# to prove $x^2 + y^2+1\ge xy + y + x$

$$x^2 + y^2+1\ge xy + y + x$$

$$x$$ and $$y$$ belong to all real numbers

my attempt

$$(u-2)^2\ge0\Rightarrow \frac{u^2}{4}+1\ge u$$

let $$u=x+y\Rightarrow \frac{(x+y)^2}{4}+1\ge x+y$$

$$\Rightarrow (x+y)^2+1\ge \frac{3}{4}(x+y)^2+(x+y)$$

$$but \frac{(x+y)^2}{4} \ge xy$$ by AM-GM inequality

$$\Rightarrow (x+y)^2+1\ge \frac{3}{4}(x+y)^2+(x+y)\ge3xy+(x+y)$$

hence $$\Rightarrow x^2 + y^2+2xy+1\ge 3xy+x+y$$

are the steps correct and is there any other better way??

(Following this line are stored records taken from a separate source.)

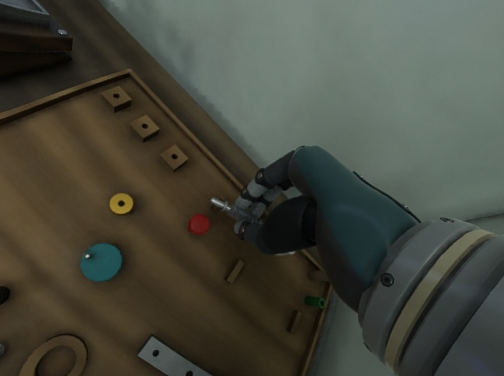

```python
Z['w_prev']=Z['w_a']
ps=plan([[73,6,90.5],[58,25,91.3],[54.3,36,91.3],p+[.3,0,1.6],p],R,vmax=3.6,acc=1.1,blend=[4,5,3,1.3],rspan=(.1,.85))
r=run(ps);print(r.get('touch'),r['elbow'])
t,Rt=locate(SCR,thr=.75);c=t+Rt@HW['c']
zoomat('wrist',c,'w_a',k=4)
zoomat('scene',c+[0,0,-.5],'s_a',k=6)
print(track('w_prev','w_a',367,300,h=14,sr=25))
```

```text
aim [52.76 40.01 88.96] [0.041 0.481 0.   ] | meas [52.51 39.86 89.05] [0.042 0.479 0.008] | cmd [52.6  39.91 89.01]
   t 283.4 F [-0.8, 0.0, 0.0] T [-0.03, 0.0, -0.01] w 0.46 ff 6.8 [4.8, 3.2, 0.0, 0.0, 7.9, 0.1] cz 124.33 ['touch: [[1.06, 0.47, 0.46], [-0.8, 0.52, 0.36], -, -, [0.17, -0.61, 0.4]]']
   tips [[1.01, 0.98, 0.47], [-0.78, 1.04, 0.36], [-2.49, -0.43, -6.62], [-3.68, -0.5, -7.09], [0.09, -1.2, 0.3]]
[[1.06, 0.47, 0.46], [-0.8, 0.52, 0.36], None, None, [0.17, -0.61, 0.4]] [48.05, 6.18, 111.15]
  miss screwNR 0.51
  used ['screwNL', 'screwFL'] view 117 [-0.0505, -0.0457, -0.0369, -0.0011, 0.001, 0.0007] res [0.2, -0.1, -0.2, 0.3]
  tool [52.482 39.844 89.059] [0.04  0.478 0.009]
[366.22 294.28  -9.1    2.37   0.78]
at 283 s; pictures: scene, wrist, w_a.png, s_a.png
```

• "But $\frac{(x+y)^2}{4} \ge xy$" - why? – Dietrich Burde Apr 23 at 8:53
• Type/bounds of x,y? – NoChance Apr 23 at 8:55
• @DietrichBurde That is because $(x-y)^{2} \geq 0$. – Kabo Murphy Apr 23 at 8:57
• @KaviRamaMurthy Yes, I know. But it should be mentioned in the solution. – Dietrich Burde Apr 23 at 9:02
• @DietrichBurde by inequality of arithmetic and geometric mean, followed by squaring on both sides – Snmohith Raju Apr 23 at 9:18

Let $$c=x^2+y^2+1-(xy+x+y)$$

$$\iff x^2-x(1+y)+1-y+y^2-c=0$$

As $$x$$ is real, the discriminant must be $$\ge0$$

i.e., $$(1+y)^2\ge4(1-y+y^2-c)\iff4c\ge3(1-y)^2$$ which is $$\ge0$$ for real $$y$$

Alternatively,

$$x^2-x(1+y)+1-y+y^2=\left(x-\dfrac{1+y}2\right)^2+\dfrac{3(1-y)^2}4$$

Prove $$f(x,y)=x^2+y^2+1-x-xy-y\geq 0.$$ $$f_x=2x-1-y$$ $$f_y=2y-1-x$$ $$f_x=0\implies y=2x-1$$ $$f_y=0\implies x=2y-1$$ $$y=2(2y-1)-1=4y-3\implies y=1$$ $$x=2(2x-1)-1=4x-3\implies x=1$$

There's a stationary point at $$(1,1)$$. $$f_{xx}=2,f_{xy}=f_{yx}=-1,f_{yy}=2.$$

Since $$f_{xx}f_{yy}-f_{xy}^2=4-(-1)^2=3>0\text{ and }f_{xx}=2>0$$ then that stationary point is a minimum. Furthermore $$f(1,1)=0\geq 0$$.